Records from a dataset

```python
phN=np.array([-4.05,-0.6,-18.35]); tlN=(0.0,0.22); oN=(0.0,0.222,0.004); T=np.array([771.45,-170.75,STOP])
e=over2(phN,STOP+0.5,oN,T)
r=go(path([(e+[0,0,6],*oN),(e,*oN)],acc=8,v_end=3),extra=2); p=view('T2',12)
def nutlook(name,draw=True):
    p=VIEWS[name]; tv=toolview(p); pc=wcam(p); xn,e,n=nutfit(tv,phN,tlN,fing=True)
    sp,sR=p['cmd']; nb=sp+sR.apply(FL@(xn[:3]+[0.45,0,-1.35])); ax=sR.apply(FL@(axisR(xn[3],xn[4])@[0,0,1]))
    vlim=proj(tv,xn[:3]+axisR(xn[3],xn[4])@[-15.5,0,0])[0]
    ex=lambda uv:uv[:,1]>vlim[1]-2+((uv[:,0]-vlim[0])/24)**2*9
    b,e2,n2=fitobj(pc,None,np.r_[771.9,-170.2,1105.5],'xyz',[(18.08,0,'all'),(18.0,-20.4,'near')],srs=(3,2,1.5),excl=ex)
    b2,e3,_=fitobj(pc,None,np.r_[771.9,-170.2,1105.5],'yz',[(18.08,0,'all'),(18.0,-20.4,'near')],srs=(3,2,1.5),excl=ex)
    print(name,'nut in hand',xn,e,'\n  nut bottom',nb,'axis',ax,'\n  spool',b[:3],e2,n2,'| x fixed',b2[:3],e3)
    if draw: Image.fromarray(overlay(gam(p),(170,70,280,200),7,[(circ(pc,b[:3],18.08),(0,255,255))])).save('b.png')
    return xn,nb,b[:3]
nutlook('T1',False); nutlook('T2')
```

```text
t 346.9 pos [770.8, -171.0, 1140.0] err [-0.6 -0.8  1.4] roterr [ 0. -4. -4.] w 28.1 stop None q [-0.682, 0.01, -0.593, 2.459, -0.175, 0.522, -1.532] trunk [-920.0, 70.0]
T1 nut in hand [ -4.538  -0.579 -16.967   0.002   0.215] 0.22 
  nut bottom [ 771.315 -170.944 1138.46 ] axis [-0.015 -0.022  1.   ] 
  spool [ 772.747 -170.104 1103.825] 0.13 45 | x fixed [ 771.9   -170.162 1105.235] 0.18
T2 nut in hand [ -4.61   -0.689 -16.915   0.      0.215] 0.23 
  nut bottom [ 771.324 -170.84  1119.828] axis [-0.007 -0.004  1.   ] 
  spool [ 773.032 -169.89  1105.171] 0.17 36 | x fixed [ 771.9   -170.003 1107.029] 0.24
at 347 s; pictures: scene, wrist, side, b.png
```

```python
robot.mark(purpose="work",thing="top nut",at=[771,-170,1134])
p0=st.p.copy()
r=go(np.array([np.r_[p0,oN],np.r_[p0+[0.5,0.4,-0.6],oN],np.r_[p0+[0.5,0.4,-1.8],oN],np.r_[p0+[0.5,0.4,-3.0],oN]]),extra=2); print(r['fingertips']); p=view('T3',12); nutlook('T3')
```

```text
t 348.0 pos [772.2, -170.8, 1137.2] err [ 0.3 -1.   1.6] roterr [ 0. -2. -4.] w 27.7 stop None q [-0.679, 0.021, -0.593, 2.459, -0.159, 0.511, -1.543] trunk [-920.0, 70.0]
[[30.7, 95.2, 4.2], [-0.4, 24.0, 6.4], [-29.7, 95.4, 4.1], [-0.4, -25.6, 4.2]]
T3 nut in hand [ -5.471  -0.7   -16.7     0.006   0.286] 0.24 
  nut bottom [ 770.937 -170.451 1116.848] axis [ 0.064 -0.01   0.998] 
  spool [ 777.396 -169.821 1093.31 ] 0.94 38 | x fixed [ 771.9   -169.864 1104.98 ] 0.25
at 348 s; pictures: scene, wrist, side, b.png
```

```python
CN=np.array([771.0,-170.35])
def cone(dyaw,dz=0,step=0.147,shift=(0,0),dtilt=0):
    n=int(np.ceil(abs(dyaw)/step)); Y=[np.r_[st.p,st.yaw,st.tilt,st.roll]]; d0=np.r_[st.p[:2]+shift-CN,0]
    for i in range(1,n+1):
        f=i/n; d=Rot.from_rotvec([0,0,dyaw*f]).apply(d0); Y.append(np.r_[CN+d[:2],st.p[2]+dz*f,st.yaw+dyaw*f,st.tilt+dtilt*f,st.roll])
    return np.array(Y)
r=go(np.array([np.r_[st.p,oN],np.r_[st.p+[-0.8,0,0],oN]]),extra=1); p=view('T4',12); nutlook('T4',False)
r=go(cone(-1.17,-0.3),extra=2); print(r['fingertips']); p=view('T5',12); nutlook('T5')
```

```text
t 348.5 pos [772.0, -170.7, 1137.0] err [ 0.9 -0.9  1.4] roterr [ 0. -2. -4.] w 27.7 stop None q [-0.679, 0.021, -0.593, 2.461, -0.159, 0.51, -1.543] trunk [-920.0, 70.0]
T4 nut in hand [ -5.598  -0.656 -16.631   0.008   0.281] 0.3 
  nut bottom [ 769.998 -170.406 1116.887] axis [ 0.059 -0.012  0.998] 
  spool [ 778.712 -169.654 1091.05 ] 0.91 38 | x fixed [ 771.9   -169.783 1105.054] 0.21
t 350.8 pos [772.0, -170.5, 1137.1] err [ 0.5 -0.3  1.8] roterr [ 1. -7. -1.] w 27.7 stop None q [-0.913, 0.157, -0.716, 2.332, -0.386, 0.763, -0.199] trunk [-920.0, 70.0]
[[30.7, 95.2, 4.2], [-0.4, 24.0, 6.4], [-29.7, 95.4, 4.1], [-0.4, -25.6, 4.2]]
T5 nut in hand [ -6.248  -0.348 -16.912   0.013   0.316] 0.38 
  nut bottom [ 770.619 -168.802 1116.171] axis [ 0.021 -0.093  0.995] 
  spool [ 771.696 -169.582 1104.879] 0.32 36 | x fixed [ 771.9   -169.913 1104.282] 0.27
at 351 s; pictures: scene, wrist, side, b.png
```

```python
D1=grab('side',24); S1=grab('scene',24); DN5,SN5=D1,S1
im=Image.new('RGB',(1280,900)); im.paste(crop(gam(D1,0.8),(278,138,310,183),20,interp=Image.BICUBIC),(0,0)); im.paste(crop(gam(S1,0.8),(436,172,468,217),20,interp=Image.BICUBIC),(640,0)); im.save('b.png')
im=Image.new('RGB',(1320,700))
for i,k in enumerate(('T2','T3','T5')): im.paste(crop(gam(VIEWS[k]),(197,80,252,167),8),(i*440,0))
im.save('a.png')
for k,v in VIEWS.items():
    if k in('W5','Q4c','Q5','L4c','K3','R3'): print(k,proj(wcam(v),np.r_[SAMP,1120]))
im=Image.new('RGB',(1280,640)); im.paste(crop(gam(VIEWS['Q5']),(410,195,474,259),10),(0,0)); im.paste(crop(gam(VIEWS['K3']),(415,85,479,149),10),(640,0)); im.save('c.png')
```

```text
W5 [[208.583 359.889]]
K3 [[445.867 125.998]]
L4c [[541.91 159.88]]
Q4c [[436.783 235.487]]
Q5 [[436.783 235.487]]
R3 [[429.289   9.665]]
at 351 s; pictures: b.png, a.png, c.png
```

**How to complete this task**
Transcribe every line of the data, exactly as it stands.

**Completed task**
```python
phN=np.array([-4.05,-0.6,-18.35]); tlN=(0.0,0.22); oN=(0.0,0.222,0.004); T=np.array([771.45,-170.75,STOP])
e=over2(phN,STOP+0.5,oN,T)
r=go(path([(e+[0,0,6],*oN),(e,*oN)],acc=8,v_end=3),extra=2); p=view('T2',12)
def nutlook(name,draw=True):
    p=VIEWS[name]; tv=toolview(p); pc=wcam(p); xn,e,n=nutfit(tv,phN,tlN,fing=True)
    sp,sR=p['cmd']; nb=sp+sR.apply(FL@(xn[:3]+[0.45,0,-1.35])); ax=sR.apply(FL@(axisR(xn[3],xn[4])@[0,0,1]))
    vlim=proj(tv,xn[:3]+axisR(xn[3],xn[4])@[-15.5,0,0])[0]
    ex=lambda uv:uv[:,1]>vlim[1]-2+((uv[:,0]-vlim[0])/24)**2*9
    b,e2,n2=fitobj(pc,None,np.r_[771.9,-170.2,1105.5],'xyz',[(18.08,0,'all'),(18.0,-20.4,'near')],srs=(3,2,1.5),excl=ex)
    b2,e3,_=fitobj(pc,None,np.r_[771.9,-170.2,1105.5],'yz',[(18.08,0,'all'),(18.0,-20.4,'near')],srs=(3,2,1.5),excl=ex)
    print(name,'nut in hand',xn,e,'\n  nut bottom',nb,'axis',ax,'\n  spool',b[:3],e2,n2,'| x fixed',b2[:3],e3)
    if draw: Image.fromarray(overlay(gam(p),(170,70,280,200),7,[(circ(pc,b[:3],18.08),(0,255,255))])).save('b.png')
    return xn,nb,b[:3]
nutlook('T1',False); nutlook('T2')
```

```text
t 346.9 pos [770.8, -171.0, 1140.0] err [-0.6 -0.8  1.4] roterr [ 0. -4. -4.] w 28.1 stop None q [-0.682, 0.01, -0.593, 2.459, -0.175, 0.522, -1.532] trunk [-920.0, 70.0]
T1 nut in hand [ -4.538  -0.579 -16.967   0.002   0.215] 0.22 
  nut bottom [ 771.315 -170.944 1138.46 ] axis [-0.015 -0.022  1.   ] 
  spool [ 772.747 -170.104 1103.825] 0.13 45 | x fixed [ 771.9   -170.162 1105.235] 0.18
T2 nut in hand [ -4.61   -0.689 -16.915   0.      0.215] 0.23 
  nut bottom [ 771.324 -170.84  1119.828] axis [-0.007 -0.004  1.   ] 
  spool [ 773.032 -169.89  1105.171] 0.17 36 | x fixed [ 771.9   -170.003 1107.029] 0.24
at 347 s; pictures: scene, wrist, side, b.png
```

```python
robot.mark(purpose="work",thing="top nut",at=[771,-170,1134])
p0=st.p.copy()
r=go(np.array([np.r_[p0,oN],np.r_[p0+[0.5,0.4,-0.6],oN],np.r_[p0+[0.5,0.4,-1.8],oN],np.r_[p0+[0.5,0.4,-3.0],oN]]),extra=2); print(r['fingertips']); p=view('T3',12); nutlook('T3')
```

```text
t 348.0 pos [772.2, -170.8, 1137.2] err [ 0.3 -1.   1.6] roterr [ 0. -2. -4.] w 27.7 stop None q [-0.679, 0.021, -0.593, 2.459, -0.159, 0.511, -1.543] trunk [-920.0, 70.0]
[[30.7, 95.2, 4.2], [-0.4, 24.0, 6.4], [-29.7, 95.4, 4.1], [-0.4, -25.6, 4.2]]
T3 nut in hand [ -5.471  -0.7   -16.7     0.006   0.286] 0.24 
  nut bottom [ 770.937 -170.451 1116.848] axis [ 0.064 -0.01   0.998] 
  spool [ 777.396 -169.821 1093.31 ] 0.94 38 | x fixed [ 771.9   -169.864 1104.98 ] 0.25
at 348 s; pictures: scene, wrist, side, b.png
```

```python
CN=np.array([771.0,-170.35])
def cone(dyaw,dz=0,step=0.147,shift=(0,0),dtilt=0):
    n=int(np.ceil(abs(dyaw)/step)); Y=[np.r_[st.p,st.yaw,st.tilt,st.roll]]; d0=np.r_[st.p[:2]+shift-CN,0]
    for i in range(1,n+1):
        f=i/n; d=Rot.from_rotvec([0,0,dyaw*f]).apply(d0); Y.append(np.r_[CN+d[:2],st.p[2]+dz*f,st.yaw+dyaw*f,st.tilt+dtilt*f,st.roll])
    return np.array(Y)
r=go(np.array([np.r_[st.p,oN],np.r_[st.p+[-0.8,0,0],oN]]),extra=1); p=view('T4',12); nutlook('T4',False)
r=go(cone(-1.17,-0.3),extra=2); print(r['fingertips']); p=view('T5',12); nutlook('T5')
```

```text
t 348.5 pos [772.0, -170.7, 1137.0] err [ 0.9 -0.9  1.4] roterr [ 0. -2. -4.] w 27.7 stop None q [-0.679, 0.021, -0.593, 2.461, -0.159, 0.51, -1.543] trunk [-920.0, 70.0]
T4 nut in hand [ -5.598  -0.656 -16.631   0.008   0.281] 0.3 
  nut bottom [ 769.998 -170.406 1116.887] axis [ 0.059 -0.012  0.998] 
  spool [ 778.712 -169.654 1091.05 ] 0.91 38 | x fixed [ 771.9   -169.783 1105.054] 0.21
t 350.8 pos [772.0, -170.5, 1137.1] err [ 0.5 -0.3  1.8] roterr [ 1. -7. -1.] w 27.7 stop None q [-0.913, 0.157, -0.716, 2.332, -0.386, 0.763, -0.199] trunk [-920.0, 70.0]
[[30.7, 95.2, 4.2], [-0.4, 24.0, 6.4], [-29.7, 95.4, 4.1], [-0.4, -25.6, 4.2]]
T5 nut in hand [ -6.248  -0.348 -16.912   0.013   0.316] 0.38 
  nut bottom [ 770.619 -168.802 1116.171] axis [ 0.021 -0.093  0.995] 
  spool [ 771.696 -169.582 1104.879] 0.32 36 | x fixed [ 771.9   -169.913 1104.282] 0.27
at 351 s; pictures: scene, wrist, side, b.png
```

```python
D1=grab('side',24); S1=grab('scene',24); DN5,SN5=D1,S1
im=Image.new('RGB',(1280,900)); im.paste(crop(gam(D1,0.8),(278,138,310,183),20,interp=Image.BICUBIC),(0,0)); im.paste(crop(gam(S1,0.8),(436,172,468,217),20,interp=Image.BICUBIC),(640,0)); im.save('b.png')
im=Image.new('RGB',(1320,700))
for i,k in enumerate(('T2','T3','T5')): im.paste(crop(gam(VIEWS[k]),(197,80,252,167),8),(i*440,0))
im.save('a.png')
for k,v in VIEWS.items():
    if k in('W5','Q4c','Q5','L4c','K3','R3'): print(k,proj(wcam(v),np.r_[SAMP,1120]))
im=Image.new('RGB',(1280,640)); im.paste(crop(gam(VIEWS['Q5']),(410,195,474,259),10),(0,0)); im.paste(crop(gam(VIEWS['K3']),(415,85,479,149),10),(640,0)); im.save('c.png')
```

```text
W5 [[208.583 359.889]]
K3 [[445.867 125.998]]
L4c [[541.91 159.88]]
Q4c [[436.783 235.487]]
Q5 [[436.783 235.487]]
R3 [[429.289   9.665]]
at 351 s; pictures: b.png, a.png, c.png
```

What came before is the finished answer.